Оба с пониманием кивнули.
– Проходите, дети мои! – торжественно велел Эдди, отворив дверь. Жилище Назарянов представляло собой скудно обставленную гостиную, соединенную с кухней. Здесь находилось лишь самое необходимое – обеденный стол, заставленный стульями, маленький диван с низким столиком напротив телевизора. За гостиной узкий коридор вел в две спальни. Вся мебель была белого цвета и сверкала неоспоримой чистотой. Миссис Назарян приветствовала гостей с радушной улыбкой. При первом взгляде стало ясно, у кого Диана переняла черты лица. Те же темно-карие глаза, правильный овал лица, мягкий взгляд и теплая улыбка. Диана кинулась в объятия матери, расцеловала ее и представила друзей.
– Можешь представить, они тоже жили на Московяна! Возможно, мы вместе играли. Папа вспомнить не смог. Может, ты можешь?
Миссис Назарян долго щурилась, водила пальцами по подбородку, пронизывала Манукянов напряженным взором и в итоге сдалась.
– Вы голодны? Идем за стол, я приготовила фахитос и булочки с подливкой. Между прочим, сегодня день Колумба.
– Пусть девочки ужинают. Мы с Максом не голодны, – спешно вставил Эдди.
– Почему это Макс не голоден? – нахмурилась мать.
– Мы пойдем гулять, а когда вернемся, хотим выпить листовой чай. Вы пьете дома листовой чай?
– Нет, – признался Макс. Он был не меньше миссис Назарян озадачен резкостью друга. Мать, однако, не подала виду.
– Ты пригласил друзей познакомить с нами или своей обожаемой улицей? – порицательно спросил отец, приступивший к ужину.
– Мы сами решим, что нам больше нужно прямо сейчас, – бросил Эдди и кивком позвал Макса к выходу.
– Миссис Назарян, я правда не голоден, – виновато произнес он и попятился к выходу. Кристина обжигала его неодобрительным взглядом, Диана старалась казаться совершенно безучастной, чтобы не захлебнуться от стыда.

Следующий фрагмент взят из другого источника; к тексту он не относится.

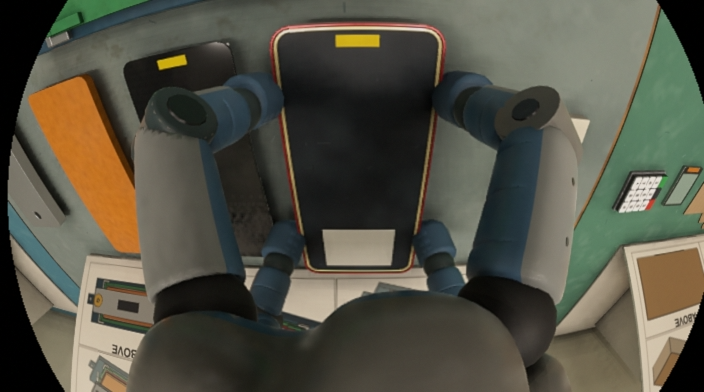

Сумрак сгущался, садясь на город громадной шапкой. По небу мрачно плыли пухлые, как овечья шерсть, облака. Несколько работающих фонарей тускло освещали пустынную, утопающую в тишине дорогу. Казалось, звезды и серповая луна освещают ее ярче.
– Справа находится граница «Латиноамериканских королей» и Bloods.
– Кранцы приходили оттуда? – догадался Макс.
– Да. Слева наша с Дианой прежняя школа. Что тебе хочется повидать сперва?
– Границу.
Друзья вышли за черную стрельчатую ограду и не спеша пошли по узкому тротуару, едва вмещающему двух пешеходов. Вокруг царили каменная тишина и насыщенный сумрак. В грядках перед домами росли цветы, вздымаясь над оградой и перекидываясь через нее длинными лозами. «Прыгающих» машин, как и куч бесперебойно стреляющих во все стороны головорезов, также не встретилось. Ничего из виденного им не совпадало с его представлениями о Комптоне. Эдди заметил удивление друга.
– Наш район – единственный во всем Комптоне, где запрет на конфликты установили сами банды. Мы живем в «квадрате мира», который создали «Короли», Crips и Bloods, объединив свои территории восточнее Ранчо-Домингез. Всем бандам, проживающим в нем, запрещено стрелять, драться или другим способом подвергать опасности представителя другой расы. Мы должны быть примером порядка и законности.
– Запрещено воевать только с другой расой?
– Со своей делай что угодно, только не переходи черту.
– Какую?
– Убийство, наивный ты простачок. Полиция довольна обстановкой, и они требуют только не привлекать внимания. Взамен разрешают делать наши ночные делишки.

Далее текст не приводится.